Rocco DeLuca and the Burden chronology
| I Trust You to Kill Me (2006) | Mercy (2009) |  |

= Mercy (Rocco DeLuca and the Burden album) =

Mercy is the second full-length album by American rock band Rocco DeLuca and the Burden, released on March 10, 2009. The band worked with famed U2 producer Daniel Lanois on this album and although he originally was slated for only a small selection of songs, the band later decided to enlist his talents for the entire album.
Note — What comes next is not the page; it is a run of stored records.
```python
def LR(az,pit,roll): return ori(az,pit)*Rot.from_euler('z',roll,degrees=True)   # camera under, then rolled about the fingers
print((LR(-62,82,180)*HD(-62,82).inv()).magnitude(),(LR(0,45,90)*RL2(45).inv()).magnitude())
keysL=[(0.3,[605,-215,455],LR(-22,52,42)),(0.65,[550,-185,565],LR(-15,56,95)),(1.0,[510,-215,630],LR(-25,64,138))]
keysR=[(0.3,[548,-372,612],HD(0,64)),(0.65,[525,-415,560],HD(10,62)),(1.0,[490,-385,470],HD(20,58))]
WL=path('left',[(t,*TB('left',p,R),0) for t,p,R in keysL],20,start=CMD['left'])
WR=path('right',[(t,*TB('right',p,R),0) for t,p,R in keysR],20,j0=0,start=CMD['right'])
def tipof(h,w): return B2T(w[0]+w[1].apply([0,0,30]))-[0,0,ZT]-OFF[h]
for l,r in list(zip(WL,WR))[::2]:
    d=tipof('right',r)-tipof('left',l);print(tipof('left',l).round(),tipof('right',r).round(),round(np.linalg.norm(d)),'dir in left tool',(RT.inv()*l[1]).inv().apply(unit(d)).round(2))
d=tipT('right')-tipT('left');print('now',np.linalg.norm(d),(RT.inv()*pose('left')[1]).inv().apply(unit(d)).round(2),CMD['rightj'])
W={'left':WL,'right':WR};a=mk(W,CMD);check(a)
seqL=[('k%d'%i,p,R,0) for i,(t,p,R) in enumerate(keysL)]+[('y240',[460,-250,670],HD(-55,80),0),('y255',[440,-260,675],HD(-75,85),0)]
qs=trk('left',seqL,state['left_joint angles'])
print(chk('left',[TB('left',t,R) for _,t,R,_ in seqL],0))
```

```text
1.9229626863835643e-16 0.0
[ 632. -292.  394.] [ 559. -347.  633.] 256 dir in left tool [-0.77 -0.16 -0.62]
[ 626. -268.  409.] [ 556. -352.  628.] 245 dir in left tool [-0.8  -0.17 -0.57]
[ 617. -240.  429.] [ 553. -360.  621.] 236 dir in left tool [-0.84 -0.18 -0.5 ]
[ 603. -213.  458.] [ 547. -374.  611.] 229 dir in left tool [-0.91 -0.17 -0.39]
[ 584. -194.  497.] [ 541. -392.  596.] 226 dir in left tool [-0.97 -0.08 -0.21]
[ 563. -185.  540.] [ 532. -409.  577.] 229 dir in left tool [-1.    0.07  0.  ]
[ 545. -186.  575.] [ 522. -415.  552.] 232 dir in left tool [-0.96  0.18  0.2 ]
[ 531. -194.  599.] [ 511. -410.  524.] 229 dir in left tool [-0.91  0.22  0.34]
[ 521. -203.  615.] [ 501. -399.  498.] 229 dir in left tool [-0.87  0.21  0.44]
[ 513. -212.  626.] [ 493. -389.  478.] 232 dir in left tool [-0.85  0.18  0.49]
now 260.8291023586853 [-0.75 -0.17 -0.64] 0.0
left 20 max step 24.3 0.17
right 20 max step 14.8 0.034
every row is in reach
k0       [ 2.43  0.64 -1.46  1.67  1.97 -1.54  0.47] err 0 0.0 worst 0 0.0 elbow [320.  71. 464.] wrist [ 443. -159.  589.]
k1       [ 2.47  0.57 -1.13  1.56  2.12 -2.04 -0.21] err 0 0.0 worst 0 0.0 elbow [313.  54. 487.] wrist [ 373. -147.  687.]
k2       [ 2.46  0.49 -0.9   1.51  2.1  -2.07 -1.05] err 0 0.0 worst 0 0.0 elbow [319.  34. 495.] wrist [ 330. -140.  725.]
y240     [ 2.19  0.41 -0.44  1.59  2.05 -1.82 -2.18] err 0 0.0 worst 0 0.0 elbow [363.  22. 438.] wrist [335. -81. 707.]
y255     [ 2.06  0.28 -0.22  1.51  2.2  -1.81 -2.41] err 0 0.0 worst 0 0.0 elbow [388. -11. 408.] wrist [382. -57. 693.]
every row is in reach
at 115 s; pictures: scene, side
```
Some descriptive highlights on Mercy include the title track, a slow burning ballad that highlights DeLuca's falsetto and is backed by UK-based band Keane, "I Trust You to Kill Me"—a driving dobro and piano centered plea, and the hard rock "Save Yourself", which was used for the promo of the television movie 24: Redemption.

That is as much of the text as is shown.